I suppose everyone has a different experience of the hospital than I do / did, but for me a shift happens at some point during hospitalization. When I was admitted this last time, I was miserable. After surgery, I was hurting really bad. During my first days in a hospital I usually feel as though I need to be there. With this last ER visit and hospitalization, I could only find relief at the hospital and couldn’t imagine going home. As time goes by, though, I begin to feel better and there is finally time when I realize I can go home. A shift happens where my need for the hospital is outweighed by a need to go home.


This time I had so many ‘incidents’ that made me feel bad (like the spinal fluid leaking or migraines) that I didn’t realize how much better I was getting overall! On Saturday the doctor came in and said they were ready to discharge me when I was ready to go. I was shocked. At first I said, “no way.” I mean, I had just had a migraine that morning, but, then, I realized that my pain meds were being reduced, anyway, and there is really very little they can do for the migraines anyway. There was nothing I was getting at the hospital that I couldn’t do at home. It was an odd moment for me and I looked up at the doctor and said, “You know, it seems like it is time to go home after all.” I only wanted to clarify our at home plan for remaining comfortable and healthy.

At my in-law’s home recovering after my first neurosurgery in Feb. 2012



Sometimes it is difficult to recognize our place and what is healthy for us. Whether it is our marriage, a house, a church or organization, or group of friends we can sometimes forget to consider our own health and happiness. I think, especially in marriage, we get comfortable and stop talking to our spouses about healthiness in our relationship(s). Just like in my hospital stay where I constantly evaluated my health and situation with my wife, the nurses & doctors, and with myself; our marriages and other relationships constantly need to have healthy communication and evaluation otherwise we lose track of our health. We wake up one day and realize that we no longer have a healthy reason to stay.

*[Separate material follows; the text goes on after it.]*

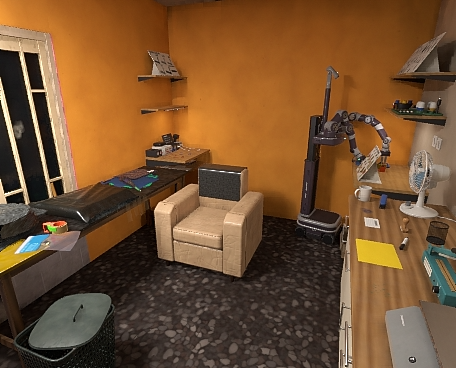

To stay healthy, we can’t just talk about the ‘nice’ things…In the hospital it isn’t easy, at first, to talk about bowel movements or have someone you don’t know help you with a shower; but these difficult conversations are just as important as the easy ones. In marriage, especially, it is easy to just say the “I Love You’s” and forget to talk about the difficult things. Carrie and I try to talk about the difficult things as much as the easy stuff. It sometimes means that we fight. It sometimes means that we get angry or hurt, but, in the end, it always means that we grow in our relationship, know one another more, and have a more solid foundation for the future.


We have to keep an eye on our relationships and we have to constantly evaluate where we are in those relationships and their healthiness.